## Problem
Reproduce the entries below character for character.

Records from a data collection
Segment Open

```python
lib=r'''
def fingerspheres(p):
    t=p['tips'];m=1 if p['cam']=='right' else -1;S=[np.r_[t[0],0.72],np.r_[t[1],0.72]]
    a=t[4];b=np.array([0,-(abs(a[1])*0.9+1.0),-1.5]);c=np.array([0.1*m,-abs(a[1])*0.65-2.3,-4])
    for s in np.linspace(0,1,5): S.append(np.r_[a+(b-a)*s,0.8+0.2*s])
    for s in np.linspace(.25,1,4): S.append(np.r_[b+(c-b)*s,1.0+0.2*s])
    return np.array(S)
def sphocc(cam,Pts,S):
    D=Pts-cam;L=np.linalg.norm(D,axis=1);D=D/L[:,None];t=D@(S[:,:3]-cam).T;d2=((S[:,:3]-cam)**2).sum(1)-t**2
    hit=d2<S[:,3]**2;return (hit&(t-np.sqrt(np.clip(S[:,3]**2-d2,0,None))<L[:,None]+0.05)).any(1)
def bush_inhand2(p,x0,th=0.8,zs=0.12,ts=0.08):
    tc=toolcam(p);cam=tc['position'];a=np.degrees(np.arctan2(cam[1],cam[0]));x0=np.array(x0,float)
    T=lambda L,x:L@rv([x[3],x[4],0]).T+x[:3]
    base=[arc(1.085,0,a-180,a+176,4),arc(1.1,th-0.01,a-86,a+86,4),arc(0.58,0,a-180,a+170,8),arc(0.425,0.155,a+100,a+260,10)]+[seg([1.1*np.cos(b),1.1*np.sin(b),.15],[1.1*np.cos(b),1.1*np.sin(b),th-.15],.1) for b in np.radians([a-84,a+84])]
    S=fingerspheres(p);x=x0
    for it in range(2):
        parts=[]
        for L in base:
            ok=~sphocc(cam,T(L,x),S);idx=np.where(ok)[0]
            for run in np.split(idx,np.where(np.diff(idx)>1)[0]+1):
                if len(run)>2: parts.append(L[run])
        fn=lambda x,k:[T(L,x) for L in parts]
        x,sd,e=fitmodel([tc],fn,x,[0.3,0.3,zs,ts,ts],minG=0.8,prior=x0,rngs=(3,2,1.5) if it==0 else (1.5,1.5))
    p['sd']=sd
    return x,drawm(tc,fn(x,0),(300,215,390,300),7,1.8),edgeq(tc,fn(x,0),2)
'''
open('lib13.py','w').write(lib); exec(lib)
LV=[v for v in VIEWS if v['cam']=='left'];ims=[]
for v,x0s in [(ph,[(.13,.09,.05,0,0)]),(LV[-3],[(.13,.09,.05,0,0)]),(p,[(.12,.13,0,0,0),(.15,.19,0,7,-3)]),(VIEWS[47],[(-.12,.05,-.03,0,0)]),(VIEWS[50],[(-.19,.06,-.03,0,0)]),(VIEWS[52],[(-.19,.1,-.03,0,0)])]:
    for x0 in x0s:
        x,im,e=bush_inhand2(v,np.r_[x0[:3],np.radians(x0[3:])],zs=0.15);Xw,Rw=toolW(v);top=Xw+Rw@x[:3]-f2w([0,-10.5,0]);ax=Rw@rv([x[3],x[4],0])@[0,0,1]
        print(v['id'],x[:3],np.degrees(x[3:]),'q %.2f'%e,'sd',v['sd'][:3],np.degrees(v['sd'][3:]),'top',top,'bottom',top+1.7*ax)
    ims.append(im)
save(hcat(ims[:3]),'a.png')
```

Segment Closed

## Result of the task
```python
lib=r'''
def fingerspheres(p):
    t=p['tips'];m=1 if p['cam']=='right' else -1;S=[np.r_[t[0],0.72],np.r_[t[1],0.72]]
    a=t[4];b=np.array([0,-(abs(a[1])*0.9+1.0),-1.5]);c=np.array([0.1*m,-abs(a[1])*0.65-2.3,-4])
    for s in np.linspace(0,1,5): S.append(np.r_[a+(b-a)*s,0.8+0.2*s])
    for s in np.linspace(.25,1,4): S.append(np.r_[b+(c-b)*s,1.0+0.2*s])
    return np.array(S)
def sphocc(cam,Pts,S):
    D=Pts-cam;L=np.linalg.norm(D,axis=1);D=D/L[:,None];t=D@(S[:,:3]-cam).T;d2=((S[:,:3]-cam)**2).sum(1)-t**2
    hit=d2<S[:,3]**2;return (hit&(t-np.sqrt(np.clip(S[:,3]**2-d2,0,None))<L[:,None]+0.05)).any(1)
def bush_inhand2(p,x0,th=0.8,zs=0.12,ts=0.08):
    tc=toolcam(p);cam=tc['position'];a=np.degrees(np.arctan2(cam[1],cam[0]));x0=np.array(x0,float)
    T=lambda L,x:L@rv([x[3],x[4],0]).T+x[:3]
    base=[arc(1.085,0,a-180,a+176,4),arc(1.1,th-0.01,a-86,a+86,4),arc(0.58,0,a-180,a+170,8),arc(0.425,0.155,a+100,a+260,10)]+[seg([1.1*np.cos(b),1.1*np.sin(b),.15],[1.1*np.cos(b),1.1*np.sin(b),th-.15],.1) for b in np.radians([a-84,a+84])]
    S=fingerspheres(p);x=x0
    for it in range(2):
        parts=[]
        for L in base:
            ok=~sphocc(cam,T(L,x),S);idx=np.where(ok)[0]
            for run in np.split(idx,np.where(np.diff(idx)>1)[0]+1):
                if len(run)>2: parts.append(L[run])
        fn=lambda x,k:[T(L,x) for L in parts]
        x,sd,e=fitmodel([tc],fn,x,[0.3,0.3,zs,ts,ts],minG=0.8,prior=x0,rngs=(3,2,1.5) if it==0 else (1.5,1.5))
    p['sd']=sd
    return x,drawm(tc,fn(x,0),(300,215,390,300),7,1.8),edgeq(tc,fn(x,0),2)
'''
open('lib13.py','w').write(lib); exec(lib)
LV=[v for v in VIEWS if v['cam']=='left'];ims=[]
for v,x0s in [(ph,[(.13,.09,.05,0,0)]),(LV[-3],[(.13,.09,.05,0,0)]),(p,[(.12,.13,0,0,0),(.15,.19,0,7,-3)]),(VIEWS[47],[(-.12,.05,-.03,0,0)]),(VIEWS[50],[(-.19,.06,-.03,0,0)]),(VIEWS[52],[(-.19,.1,-.03,0,0)])]:
    for x0 in x0s:
        x,im,e=bush_inhand2(v,np.r_[x0[:3],np.radians(x0[3:])],zs=0.15);Xw,Rw=toolW(v);top=Xw+Rw@x[:3]-f2w([0,-10.5,0]);ax=Rw@rv([x[3],x[4],0])@[0,0,1]
        print(v['id'],x[:3],np.degrees(x[3:]),'q %.2f'%e,'sd',v['sd'][:3],np.degrees(v['sd'][3:]),'top',top,'bottom',top+1.7*ax)
    ims.append(im)
save(hcat(ims[:3]),'a.png')
```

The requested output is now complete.